В ученьи географии был в то время огромный пробел, сильно тормозивший распространение знаний о земле в учащемся поколении. Тормоз этот существовал еще и чрез тридцать лет после того, как я вышел из школы [#83].
Физическая география, самая инструктивная и основная, как знание, была в полном пренебрежении со стороны учебного ведомства. В то время, когда еще читались и были в ходу такие книги, как «Разрушение Коперниковой системы» (изданное в Москве священником Сокольским), в школе мы получали какие — то отрывочные понятия о земном шаре, и никто из воспитателей не обращал нашего внимания на свод неба.
Я ни разу не помню, чтобы кто — нибудь в лунную и звездную ночь указал нам на небесный свод; самый земной шар, хотя и изображенный на классном глобусе, был для нас скорее чем — то отвлеченным, нежели наглядным. О немых картах, планетах и т. п. не было и помину.
Нельзя себе представить, с каким живым любопытством я чрез двадцать пять лет после моего выхода из школы в первый раз в жизни рассмотрел немые карты частей света и как новы показались мне представления земли от взгляда, брошенного на эти карты.
И долго еще и после того пригоднейшая для развития детского соображения и внимательности наука была еще в непонятном пренебрежении и забытьи.
Что, казалось бы, всего проще, естественнее и дельнее, как не обращение первого же внимания ребенка на обитаемую им местность, на кругозор, небесный свод, на то именно, что под ним, вокруг его и над ним; на настоящее, а не на прошедшее; между тем именно география позже всех других наук сделалась воспитательною. Это не даром — есть причина. Какая?

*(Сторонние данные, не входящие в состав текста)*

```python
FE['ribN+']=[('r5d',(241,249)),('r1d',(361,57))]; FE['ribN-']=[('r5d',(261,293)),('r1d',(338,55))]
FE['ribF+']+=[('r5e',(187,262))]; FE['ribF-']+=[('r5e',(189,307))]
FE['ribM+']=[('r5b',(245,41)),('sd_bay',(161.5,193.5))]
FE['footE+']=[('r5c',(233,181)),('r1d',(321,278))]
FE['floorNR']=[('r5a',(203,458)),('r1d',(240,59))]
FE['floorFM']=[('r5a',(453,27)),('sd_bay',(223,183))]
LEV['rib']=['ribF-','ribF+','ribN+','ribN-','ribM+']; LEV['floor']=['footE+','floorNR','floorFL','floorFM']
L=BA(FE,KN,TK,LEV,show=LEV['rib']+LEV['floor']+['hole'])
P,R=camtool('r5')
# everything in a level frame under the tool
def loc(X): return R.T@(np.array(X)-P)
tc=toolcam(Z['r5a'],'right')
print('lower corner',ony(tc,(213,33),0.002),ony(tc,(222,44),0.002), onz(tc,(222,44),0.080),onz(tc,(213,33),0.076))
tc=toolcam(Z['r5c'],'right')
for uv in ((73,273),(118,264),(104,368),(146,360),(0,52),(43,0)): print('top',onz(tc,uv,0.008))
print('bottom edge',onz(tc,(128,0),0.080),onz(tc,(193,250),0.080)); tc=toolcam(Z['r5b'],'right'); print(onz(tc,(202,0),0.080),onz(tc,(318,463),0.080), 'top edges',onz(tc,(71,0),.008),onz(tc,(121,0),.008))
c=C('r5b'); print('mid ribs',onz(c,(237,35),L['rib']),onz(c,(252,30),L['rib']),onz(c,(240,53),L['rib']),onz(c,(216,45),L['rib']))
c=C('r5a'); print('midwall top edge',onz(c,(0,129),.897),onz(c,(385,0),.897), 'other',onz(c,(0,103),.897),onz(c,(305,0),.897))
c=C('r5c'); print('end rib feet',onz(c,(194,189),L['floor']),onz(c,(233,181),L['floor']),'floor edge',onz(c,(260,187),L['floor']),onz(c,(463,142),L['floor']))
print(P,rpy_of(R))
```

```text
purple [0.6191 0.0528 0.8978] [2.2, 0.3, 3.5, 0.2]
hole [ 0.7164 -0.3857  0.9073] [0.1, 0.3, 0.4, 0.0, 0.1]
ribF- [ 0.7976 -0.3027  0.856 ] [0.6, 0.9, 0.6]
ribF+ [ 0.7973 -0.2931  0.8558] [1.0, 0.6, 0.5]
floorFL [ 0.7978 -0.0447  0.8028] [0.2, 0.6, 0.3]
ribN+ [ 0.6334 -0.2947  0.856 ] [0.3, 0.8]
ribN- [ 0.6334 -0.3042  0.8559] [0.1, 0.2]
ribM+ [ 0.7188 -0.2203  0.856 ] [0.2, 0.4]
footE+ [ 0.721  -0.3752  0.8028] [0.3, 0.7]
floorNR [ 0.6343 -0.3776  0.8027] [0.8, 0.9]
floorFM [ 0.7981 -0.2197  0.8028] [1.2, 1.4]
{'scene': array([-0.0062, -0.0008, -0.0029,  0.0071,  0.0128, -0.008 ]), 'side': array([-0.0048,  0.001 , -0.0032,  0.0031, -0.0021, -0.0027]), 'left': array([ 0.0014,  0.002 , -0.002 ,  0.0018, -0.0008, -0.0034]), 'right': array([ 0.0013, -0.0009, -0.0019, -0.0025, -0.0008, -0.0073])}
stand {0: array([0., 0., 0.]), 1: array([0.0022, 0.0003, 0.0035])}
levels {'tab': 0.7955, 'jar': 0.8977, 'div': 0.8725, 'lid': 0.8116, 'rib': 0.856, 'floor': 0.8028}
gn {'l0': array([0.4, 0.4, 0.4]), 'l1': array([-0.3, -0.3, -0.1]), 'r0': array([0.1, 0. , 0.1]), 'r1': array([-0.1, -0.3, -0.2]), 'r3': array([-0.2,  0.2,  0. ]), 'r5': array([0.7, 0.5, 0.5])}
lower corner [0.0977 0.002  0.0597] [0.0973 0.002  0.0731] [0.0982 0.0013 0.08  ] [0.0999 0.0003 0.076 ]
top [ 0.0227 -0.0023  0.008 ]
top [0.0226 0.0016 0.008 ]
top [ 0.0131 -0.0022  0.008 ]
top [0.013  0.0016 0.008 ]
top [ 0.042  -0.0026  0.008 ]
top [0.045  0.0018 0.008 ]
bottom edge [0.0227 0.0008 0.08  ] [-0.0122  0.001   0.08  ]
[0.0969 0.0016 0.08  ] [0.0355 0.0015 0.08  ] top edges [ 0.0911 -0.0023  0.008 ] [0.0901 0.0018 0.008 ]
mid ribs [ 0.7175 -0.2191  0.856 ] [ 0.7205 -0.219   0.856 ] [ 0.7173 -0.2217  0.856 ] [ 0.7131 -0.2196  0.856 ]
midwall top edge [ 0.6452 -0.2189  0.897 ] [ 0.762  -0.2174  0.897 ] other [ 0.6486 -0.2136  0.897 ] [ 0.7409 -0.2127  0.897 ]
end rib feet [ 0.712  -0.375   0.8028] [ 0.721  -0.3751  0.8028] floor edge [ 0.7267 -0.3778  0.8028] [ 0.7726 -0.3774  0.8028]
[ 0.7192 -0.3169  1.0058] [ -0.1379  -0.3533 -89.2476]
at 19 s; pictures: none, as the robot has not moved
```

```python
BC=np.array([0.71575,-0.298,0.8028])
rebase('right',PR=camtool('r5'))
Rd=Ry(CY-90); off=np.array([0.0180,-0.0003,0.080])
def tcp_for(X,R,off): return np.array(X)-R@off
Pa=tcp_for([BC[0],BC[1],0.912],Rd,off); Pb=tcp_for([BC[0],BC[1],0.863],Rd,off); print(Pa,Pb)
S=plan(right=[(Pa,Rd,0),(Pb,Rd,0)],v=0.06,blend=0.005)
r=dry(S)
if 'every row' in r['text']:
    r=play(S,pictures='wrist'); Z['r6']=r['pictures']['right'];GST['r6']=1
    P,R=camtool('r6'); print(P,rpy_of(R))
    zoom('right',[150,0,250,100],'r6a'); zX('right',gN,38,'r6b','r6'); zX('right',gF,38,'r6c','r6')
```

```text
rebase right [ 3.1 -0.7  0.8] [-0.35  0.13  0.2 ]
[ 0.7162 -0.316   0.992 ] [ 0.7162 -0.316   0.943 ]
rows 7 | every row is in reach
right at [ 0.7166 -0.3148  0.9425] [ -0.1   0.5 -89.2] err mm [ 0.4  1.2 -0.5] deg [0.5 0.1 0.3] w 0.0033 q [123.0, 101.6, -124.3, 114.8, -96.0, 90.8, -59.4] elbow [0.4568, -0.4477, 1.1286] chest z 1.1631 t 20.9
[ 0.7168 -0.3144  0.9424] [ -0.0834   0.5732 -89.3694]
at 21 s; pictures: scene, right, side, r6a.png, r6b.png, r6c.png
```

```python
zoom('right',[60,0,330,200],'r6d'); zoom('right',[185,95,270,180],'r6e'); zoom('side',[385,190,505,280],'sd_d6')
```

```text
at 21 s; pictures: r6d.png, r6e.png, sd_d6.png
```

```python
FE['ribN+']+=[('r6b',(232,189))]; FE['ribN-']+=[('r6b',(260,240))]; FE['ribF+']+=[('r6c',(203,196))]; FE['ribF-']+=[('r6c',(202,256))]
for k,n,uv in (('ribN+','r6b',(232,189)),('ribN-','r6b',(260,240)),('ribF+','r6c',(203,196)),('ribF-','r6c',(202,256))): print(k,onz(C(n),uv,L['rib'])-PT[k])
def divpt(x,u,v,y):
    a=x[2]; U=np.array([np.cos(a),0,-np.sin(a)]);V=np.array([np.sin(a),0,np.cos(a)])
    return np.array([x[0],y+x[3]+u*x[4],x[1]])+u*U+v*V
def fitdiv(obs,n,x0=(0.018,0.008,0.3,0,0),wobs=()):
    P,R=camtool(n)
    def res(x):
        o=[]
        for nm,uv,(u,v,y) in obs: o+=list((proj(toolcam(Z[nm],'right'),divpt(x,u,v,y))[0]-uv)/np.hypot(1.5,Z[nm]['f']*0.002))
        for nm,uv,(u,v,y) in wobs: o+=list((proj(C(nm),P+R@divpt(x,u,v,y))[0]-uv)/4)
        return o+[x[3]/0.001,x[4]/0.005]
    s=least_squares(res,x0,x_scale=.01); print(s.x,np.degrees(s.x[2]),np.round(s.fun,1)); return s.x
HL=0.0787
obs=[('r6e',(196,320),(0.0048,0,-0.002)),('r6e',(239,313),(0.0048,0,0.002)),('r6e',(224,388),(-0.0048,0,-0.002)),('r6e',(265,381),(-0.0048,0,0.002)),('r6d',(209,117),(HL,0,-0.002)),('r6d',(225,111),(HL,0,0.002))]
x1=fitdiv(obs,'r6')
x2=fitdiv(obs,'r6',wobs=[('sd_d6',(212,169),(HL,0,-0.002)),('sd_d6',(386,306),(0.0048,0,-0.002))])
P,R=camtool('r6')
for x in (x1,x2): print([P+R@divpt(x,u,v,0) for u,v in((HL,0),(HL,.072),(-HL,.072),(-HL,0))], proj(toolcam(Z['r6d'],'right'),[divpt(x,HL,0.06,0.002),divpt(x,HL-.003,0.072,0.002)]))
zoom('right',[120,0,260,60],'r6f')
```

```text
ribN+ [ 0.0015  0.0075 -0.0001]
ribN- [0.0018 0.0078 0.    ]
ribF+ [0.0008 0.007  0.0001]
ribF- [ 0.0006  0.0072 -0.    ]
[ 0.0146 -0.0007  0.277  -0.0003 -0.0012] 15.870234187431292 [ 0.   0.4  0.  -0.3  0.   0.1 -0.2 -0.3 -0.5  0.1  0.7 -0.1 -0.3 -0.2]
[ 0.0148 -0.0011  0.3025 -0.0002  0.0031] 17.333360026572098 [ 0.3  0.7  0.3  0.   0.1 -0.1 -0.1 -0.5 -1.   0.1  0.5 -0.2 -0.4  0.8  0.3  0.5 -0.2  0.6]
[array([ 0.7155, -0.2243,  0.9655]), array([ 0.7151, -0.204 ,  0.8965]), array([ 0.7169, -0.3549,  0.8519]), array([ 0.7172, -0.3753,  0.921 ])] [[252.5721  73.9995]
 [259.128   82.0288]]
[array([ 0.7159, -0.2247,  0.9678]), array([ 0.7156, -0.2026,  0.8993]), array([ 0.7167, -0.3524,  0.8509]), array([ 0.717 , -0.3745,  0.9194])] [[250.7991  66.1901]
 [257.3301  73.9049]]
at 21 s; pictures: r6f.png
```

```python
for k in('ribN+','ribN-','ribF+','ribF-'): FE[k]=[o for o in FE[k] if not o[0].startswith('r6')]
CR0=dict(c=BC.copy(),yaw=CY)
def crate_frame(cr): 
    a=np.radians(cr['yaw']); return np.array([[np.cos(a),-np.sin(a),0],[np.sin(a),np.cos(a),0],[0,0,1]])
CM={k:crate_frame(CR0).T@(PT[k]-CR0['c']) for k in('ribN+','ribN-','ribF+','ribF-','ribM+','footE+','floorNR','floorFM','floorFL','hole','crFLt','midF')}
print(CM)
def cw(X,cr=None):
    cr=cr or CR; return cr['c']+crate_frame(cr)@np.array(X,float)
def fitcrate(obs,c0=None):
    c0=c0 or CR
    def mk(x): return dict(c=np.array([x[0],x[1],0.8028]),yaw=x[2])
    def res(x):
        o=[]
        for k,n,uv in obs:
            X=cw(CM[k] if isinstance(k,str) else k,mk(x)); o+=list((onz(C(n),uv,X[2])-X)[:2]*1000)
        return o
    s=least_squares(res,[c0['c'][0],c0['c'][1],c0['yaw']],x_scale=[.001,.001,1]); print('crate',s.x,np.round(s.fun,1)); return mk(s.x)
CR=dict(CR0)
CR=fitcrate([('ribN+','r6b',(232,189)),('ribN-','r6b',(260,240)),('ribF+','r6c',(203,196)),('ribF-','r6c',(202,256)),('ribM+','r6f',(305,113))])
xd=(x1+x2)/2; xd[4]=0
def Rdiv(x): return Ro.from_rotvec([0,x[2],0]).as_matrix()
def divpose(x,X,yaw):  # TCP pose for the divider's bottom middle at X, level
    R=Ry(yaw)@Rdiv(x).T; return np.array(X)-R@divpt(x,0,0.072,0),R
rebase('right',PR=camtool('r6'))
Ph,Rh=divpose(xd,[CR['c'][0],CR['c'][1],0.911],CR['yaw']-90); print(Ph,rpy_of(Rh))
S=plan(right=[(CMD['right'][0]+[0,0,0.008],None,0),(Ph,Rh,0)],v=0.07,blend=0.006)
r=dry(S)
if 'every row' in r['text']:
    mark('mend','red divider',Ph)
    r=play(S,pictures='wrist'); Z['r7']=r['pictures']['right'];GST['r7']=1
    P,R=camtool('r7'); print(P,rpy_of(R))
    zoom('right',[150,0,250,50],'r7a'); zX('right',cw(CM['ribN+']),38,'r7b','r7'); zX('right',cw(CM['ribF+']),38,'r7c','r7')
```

Начать с того, что география, в современном ее виде, наука относительно новая, а способы ее изучения почти новорожденные, тогда как
другие предметы детского и школьного образования стары, и, за исключением немногих, ровесники европейской цивилизации.
Сверх того, математическая сторона географии требует некоторого уменья ориентироваться и представлять себе отношения различных величин и расстояний; а в раннем детстве, если и можно у ребенка развить эти способности, то не иначе, как, чересчур сосредоточивая его внимательность туда именно, куда она всего менее влечется.
Чувственная внимательность в раннем возрасте, сама по себе, вся обращена на ближайшие, окружающие ребенка, или кажущиеся ему близкими, предметы; а в то же время, развивающееся воображение привлекает ее в отдаленное пространство и время, то есть в недействительность; происходит нечто в роде антагонизма между двумя влечениями или токами внимательности. С одной стороны, глаз ребенка занят рассматриванием новых или привлекательных для него форм, цветов, движений, окружающих предметов; а с другой стороны, слово увлекает его в далекие страны и в давно прошедшие времена, вон из окружающей действительности. Слишком напрячь в одну сторону или сосредоточить внимательность в этом периоде развития значило бы насиловать ее и мешать нормальному ходу ее развития.